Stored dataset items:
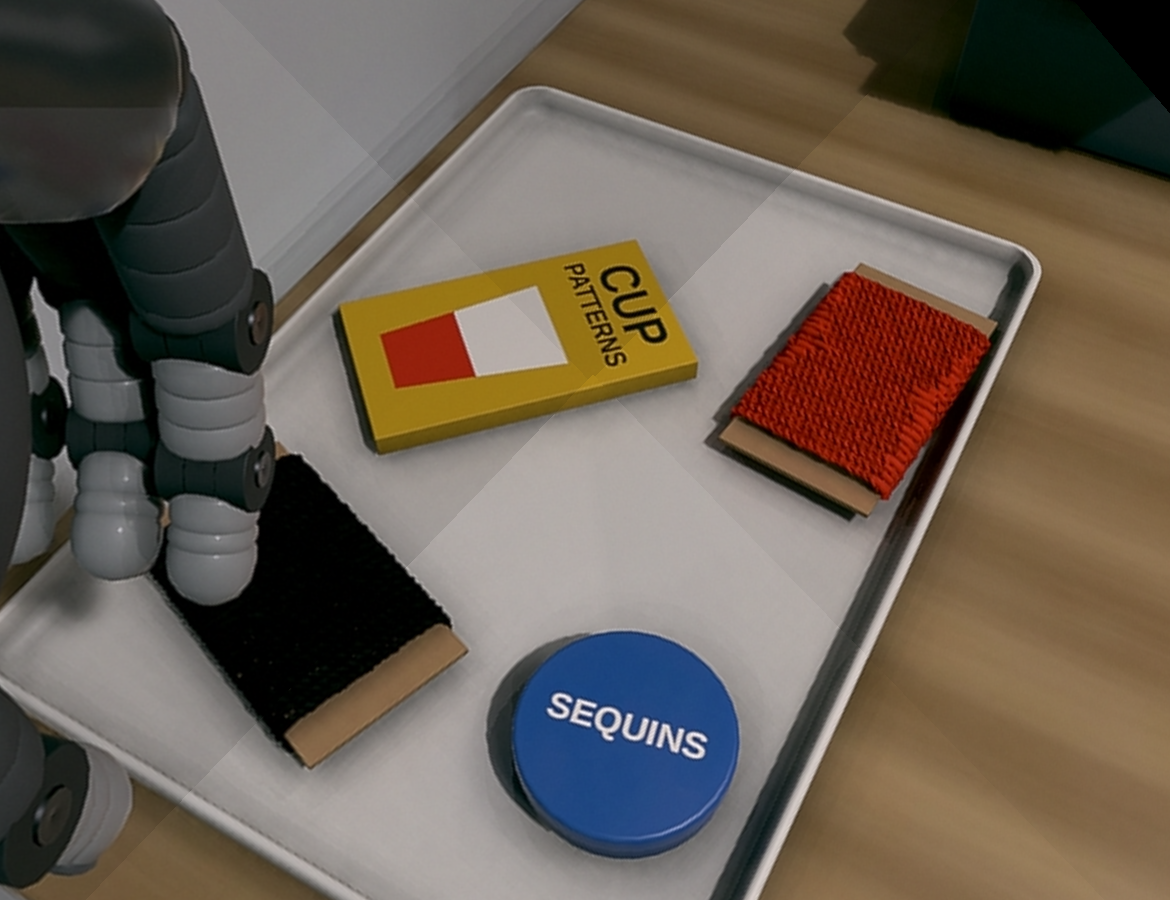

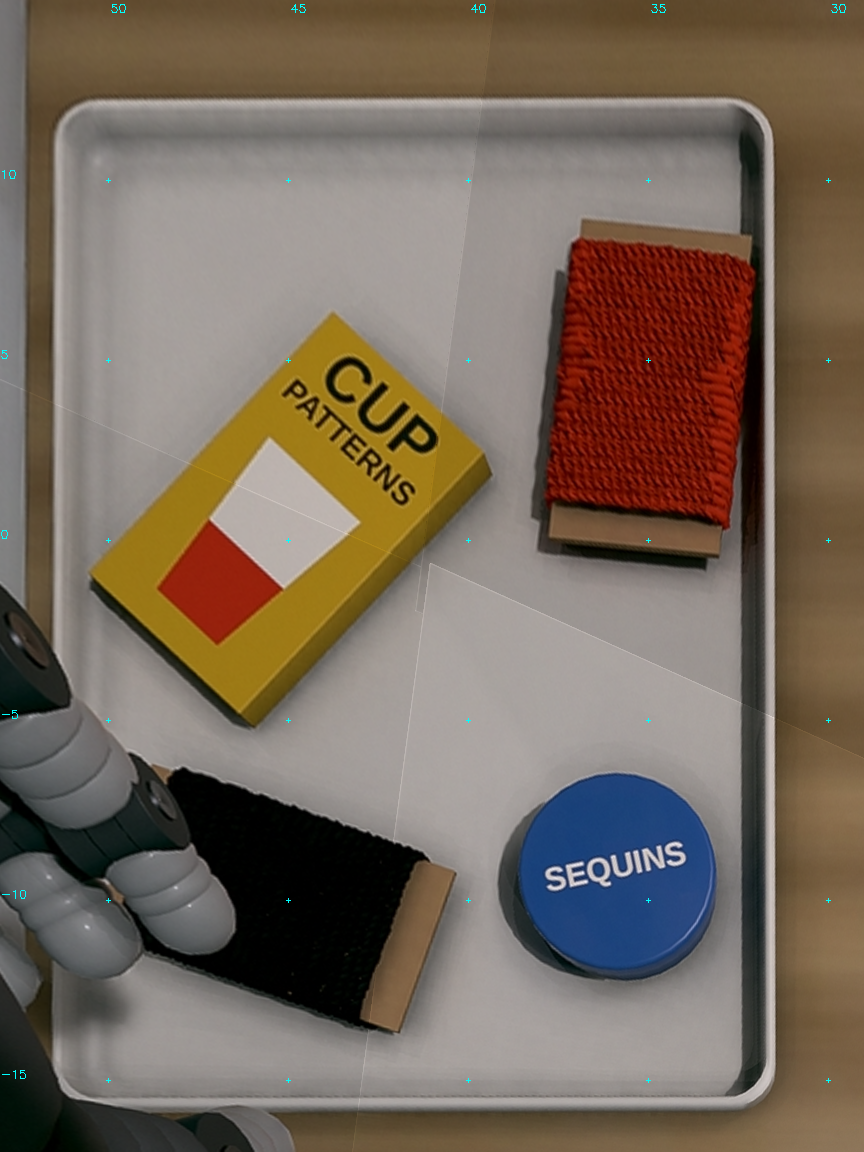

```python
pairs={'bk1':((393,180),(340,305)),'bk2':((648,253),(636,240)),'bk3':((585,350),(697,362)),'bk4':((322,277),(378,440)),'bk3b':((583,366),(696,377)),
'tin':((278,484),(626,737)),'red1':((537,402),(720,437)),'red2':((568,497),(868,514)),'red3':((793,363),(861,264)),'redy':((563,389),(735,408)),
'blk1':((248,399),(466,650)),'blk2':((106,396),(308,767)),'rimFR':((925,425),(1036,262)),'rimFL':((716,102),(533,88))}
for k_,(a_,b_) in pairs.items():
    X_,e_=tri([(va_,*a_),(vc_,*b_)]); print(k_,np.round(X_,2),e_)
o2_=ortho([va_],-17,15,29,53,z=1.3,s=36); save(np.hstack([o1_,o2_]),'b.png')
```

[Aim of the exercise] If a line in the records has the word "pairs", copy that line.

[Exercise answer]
pairs={'bk1':((393,180),(340,305)),'bk2':((648,253),(636,240)),'bk3':((585,350),(697,362)),'bk4':((322,277),(378,440)),'bk3b':((583,366),(696,377)),
for k_,(a_,b_) in pairs.items():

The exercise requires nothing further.